Three Arts and Sciences Professors Named Institute for Advanced Study Fellows
Fellowships from the School of Social Science at the Institute for Advanced Study (IAS) in Princeton are enabling two Penn Arts and Sciences professors to pursue their research full-time this year. David Grazian, associate professor of sociology, and Vanessa Ogle, assistant professor of history, have been named 2013-14 fellows in the School. In addition, Paul Goldin, professor of East Asian languages and civilizations, has been named the Willis F. Doney Member of the IAS School of Historical Studies for the fall semester.
Each year, Princeton’s School of Social Science invites about 20 visiting scholars from various disciplines to examine historical and contemporary problems. Scholars are drawn from diverse fields including anthropology, economics, history, law, philosophy, political science, psychology, and literary criticism. The School’s chosen theme for the year is "The Environmental Turn and the Human Sciences."
During his sabatical, Grazian is completing a book manuscript on metropolitan zoos as repositories of culture as well as nature. The book is tentatively titled Where the Wild Things Aren't: City Zoos and the Culture of Nature. Grazian is the author several books on urban life and popular culture. He teaches courses on popular culture, mass media and the arts; cities and urban sociology; social interaction and public behavior; and ethnographic methods.
Ogle is working on her first book, Contesting Time: The Global Struggle for Uniformity and Its Unintended Consequences, a global history of time reform during the late 19th century. She teaches and writes about international history. Her other projects include a book about the history of Tangier from the 1880s to the 1960s and a biography of Elisabeth Achelis, who toured the world to promote a standardized, neutral world calendar in the interwar years and after World War II.
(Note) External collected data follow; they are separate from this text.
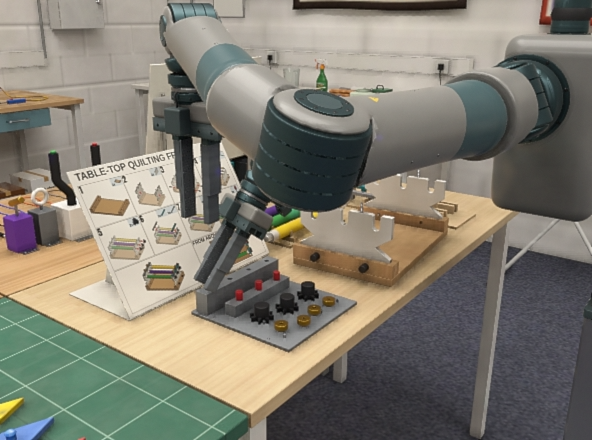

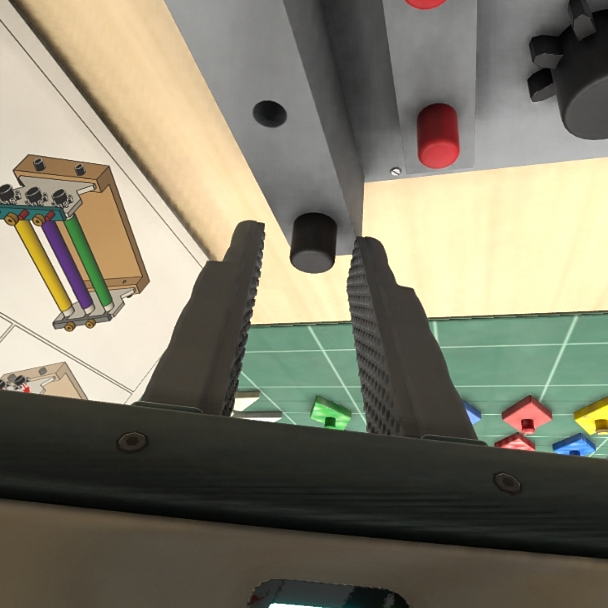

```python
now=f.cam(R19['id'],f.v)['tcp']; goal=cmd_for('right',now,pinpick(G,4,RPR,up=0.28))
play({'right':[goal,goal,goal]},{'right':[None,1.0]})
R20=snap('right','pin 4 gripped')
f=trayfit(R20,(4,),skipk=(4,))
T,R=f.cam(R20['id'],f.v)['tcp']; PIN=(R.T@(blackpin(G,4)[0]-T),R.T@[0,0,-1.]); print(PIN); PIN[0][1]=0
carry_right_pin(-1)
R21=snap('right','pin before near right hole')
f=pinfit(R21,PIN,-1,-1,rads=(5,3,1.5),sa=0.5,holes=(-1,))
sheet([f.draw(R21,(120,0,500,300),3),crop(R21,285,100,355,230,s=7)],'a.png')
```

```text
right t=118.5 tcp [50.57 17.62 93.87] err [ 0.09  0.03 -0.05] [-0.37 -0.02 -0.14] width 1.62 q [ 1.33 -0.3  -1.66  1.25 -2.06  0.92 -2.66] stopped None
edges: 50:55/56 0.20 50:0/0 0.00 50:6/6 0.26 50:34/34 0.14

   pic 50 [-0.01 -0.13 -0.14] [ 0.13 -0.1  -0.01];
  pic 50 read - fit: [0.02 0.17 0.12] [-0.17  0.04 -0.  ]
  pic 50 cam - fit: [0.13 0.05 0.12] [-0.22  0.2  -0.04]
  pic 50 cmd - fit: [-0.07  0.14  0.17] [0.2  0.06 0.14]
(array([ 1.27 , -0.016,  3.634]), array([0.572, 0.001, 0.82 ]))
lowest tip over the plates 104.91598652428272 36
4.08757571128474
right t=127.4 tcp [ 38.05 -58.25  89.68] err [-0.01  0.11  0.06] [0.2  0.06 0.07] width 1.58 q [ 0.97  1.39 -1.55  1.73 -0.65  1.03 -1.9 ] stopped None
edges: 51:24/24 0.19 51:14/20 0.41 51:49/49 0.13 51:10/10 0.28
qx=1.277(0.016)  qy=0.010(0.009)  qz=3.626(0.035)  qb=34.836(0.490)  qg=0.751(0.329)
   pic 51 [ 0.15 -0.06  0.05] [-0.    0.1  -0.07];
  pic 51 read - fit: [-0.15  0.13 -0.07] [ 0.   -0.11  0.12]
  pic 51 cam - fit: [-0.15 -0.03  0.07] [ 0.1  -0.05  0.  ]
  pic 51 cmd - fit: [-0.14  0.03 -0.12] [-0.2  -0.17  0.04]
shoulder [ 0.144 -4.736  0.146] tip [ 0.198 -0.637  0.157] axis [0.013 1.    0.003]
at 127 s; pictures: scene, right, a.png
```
During his residency, Goldin is working on a history of early Chinese philosophy focused on eight texts from the classical period: Analects of Confucius, Mozi, Mencius, Laozi, Zhuangzi, Sunzi, Xunzi, and Han Feizi. Goldin’s main area of research is the era referred to as the Warring States period of ancient China. He has taught courses on civilization, classical Chinese thought, sex and society in ancient China, early Chinese history, and law in pre-modern China.